Dalam melaksanakan  pembangunan hukum, satu hal yang penting yang harus diperhatikan adalah bahwa  hukum harus dapat dipahami dan dikembangan sebagai satu kesatuan sistem dalam negara hukum. Dalam pendekatan kesisteman, permasalahan dalam pembangunan hukum, dapat dirangkum pada tiga hal :
a.    Dalam bidang substansi hukum yaitu peraturan perundang-undangan, baik di tingkat pusat maupun di tingkat daerah masih banyak tumpang tindih, inkonsistensi, dan bertentangan, baik peraturan yang sederajat, maupun peraturan yang rendah dengan peraturan yang lain di atasnya.
b.    Dalam bidang struktur hukum yaitu kurangnnya indepedensi dan akuntabilitas kelembagaan hukum menjadi permasalahan di bidang hukum. Selain itu, kualitas sumber daya manusia di bidang hukum juga perlu ditingkatkan.
c.    Dalam bidang budaya hukum yaitu timbulnya degradasi budaya hukum yang ditandai dengan meningkatnya apatisme dan menurunnya apresiasi masyarakat terhadap subtansi hukum dan struktur hukuk menjadi permasalahan serius yang harus segera dibenahi.

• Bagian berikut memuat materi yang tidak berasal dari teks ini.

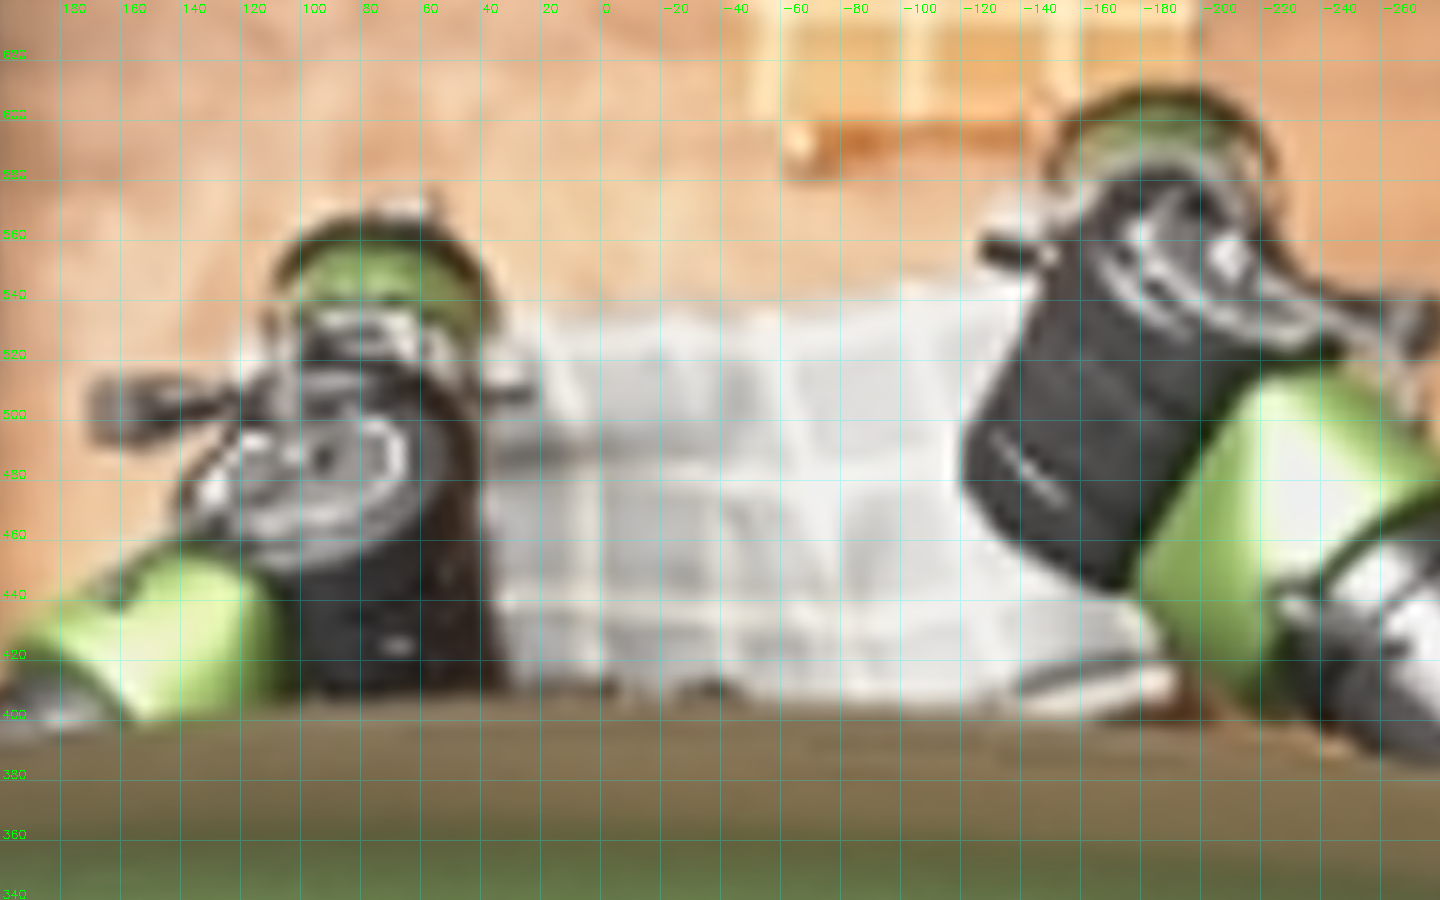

Oleh karena itu pembangunan hukum di Indonesia  harus dilakukan melalui pendekatan kesisteman, baik dalam sustansi hukum, struktur hukum, dan budaya hukum sebagaimana tersebut. Salah satunya adalah membicarakan perlindungan hukum proses pembelian barang melalui lelang yang sebelumnya telah lama di atur melalui Vendu Reglement (peraturan Lelang Stbl. 1908 Nomor 189) dan Vendu Instructie (Intruksi LelangStbl. 1908 Nomor 190) yang sampai saat ini masih berlaku, berdasarkan Pasal II dari Aturan Peralihan Undang-Undang Dasar 1945.[2]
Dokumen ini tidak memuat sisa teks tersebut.